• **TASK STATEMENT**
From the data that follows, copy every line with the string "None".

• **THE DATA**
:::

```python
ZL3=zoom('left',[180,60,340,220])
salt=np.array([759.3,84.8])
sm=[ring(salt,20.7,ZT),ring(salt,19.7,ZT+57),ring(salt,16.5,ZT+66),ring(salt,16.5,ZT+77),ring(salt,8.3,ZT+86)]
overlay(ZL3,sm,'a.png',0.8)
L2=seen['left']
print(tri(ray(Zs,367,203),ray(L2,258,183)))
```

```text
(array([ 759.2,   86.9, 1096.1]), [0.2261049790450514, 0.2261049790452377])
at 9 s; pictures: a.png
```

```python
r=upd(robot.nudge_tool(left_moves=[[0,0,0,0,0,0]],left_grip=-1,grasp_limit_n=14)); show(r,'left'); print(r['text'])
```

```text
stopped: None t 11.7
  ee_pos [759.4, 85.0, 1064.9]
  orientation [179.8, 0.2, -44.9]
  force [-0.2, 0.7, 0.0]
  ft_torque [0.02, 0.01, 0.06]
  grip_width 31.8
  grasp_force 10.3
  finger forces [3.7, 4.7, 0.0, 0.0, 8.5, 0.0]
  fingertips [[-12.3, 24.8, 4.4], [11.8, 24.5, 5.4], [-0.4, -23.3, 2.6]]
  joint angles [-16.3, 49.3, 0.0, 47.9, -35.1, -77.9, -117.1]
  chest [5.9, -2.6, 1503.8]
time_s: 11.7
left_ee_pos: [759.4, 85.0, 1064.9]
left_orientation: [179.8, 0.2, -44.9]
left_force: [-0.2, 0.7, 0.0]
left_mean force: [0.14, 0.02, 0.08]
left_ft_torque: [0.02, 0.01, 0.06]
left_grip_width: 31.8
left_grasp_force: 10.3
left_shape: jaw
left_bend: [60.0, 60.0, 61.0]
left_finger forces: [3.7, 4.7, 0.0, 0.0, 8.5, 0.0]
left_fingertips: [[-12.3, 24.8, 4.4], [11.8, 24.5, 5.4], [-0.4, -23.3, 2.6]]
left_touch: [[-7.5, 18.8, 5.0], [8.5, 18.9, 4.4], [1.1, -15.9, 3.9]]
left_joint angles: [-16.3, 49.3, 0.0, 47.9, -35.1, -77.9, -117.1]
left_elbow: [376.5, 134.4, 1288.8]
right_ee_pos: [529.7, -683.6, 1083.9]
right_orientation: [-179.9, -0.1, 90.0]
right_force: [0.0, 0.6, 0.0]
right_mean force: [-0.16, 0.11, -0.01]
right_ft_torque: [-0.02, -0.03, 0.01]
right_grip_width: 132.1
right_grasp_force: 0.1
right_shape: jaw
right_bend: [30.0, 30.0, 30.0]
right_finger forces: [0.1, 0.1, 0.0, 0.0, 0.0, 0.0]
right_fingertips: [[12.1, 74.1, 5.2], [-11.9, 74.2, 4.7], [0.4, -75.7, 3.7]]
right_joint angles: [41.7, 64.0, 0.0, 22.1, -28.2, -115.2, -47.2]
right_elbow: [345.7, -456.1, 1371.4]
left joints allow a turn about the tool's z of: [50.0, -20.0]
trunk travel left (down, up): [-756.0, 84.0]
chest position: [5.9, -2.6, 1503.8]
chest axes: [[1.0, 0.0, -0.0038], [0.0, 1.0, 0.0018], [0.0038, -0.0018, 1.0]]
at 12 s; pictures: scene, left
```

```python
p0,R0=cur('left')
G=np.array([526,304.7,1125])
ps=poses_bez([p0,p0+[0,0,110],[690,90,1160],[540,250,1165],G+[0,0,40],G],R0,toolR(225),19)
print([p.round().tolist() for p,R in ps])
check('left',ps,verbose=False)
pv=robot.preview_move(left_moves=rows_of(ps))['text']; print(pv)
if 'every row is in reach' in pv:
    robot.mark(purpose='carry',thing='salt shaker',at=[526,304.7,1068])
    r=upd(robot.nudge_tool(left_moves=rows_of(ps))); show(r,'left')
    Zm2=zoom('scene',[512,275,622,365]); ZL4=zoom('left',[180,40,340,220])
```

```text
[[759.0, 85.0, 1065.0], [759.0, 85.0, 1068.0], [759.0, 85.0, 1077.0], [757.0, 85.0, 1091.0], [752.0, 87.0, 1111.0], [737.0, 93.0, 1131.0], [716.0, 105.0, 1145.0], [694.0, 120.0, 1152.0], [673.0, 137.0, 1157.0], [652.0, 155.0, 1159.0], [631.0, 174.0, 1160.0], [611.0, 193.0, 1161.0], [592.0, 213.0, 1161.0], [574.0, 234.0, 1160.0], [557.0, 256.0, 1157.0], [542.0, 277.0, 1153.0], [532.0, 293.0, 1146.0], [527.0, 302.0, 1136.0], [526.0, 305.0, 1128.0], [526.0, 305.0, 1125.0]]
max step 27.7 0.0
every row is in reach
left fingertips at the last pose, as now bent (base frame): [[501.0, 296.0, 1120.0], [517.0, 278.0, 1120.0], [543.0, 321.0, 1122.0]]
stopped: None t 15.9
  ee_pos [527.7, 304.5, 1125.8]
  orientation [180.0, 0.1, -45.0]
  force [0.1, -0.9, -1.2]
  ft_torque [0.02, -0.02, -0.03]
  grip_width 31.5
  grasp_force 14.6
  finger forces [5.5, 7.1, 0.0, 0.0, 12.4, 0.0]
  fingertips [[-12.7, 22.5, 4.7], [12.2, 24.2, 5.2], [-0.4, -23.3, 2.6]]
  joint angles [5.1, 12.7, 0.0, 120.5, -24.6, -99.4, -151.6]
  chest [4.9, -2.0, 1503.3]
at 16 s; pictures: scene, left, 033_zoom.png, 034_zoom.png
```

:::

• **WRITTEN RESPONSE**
stopped: None t 11.7
stopped: None t 15.9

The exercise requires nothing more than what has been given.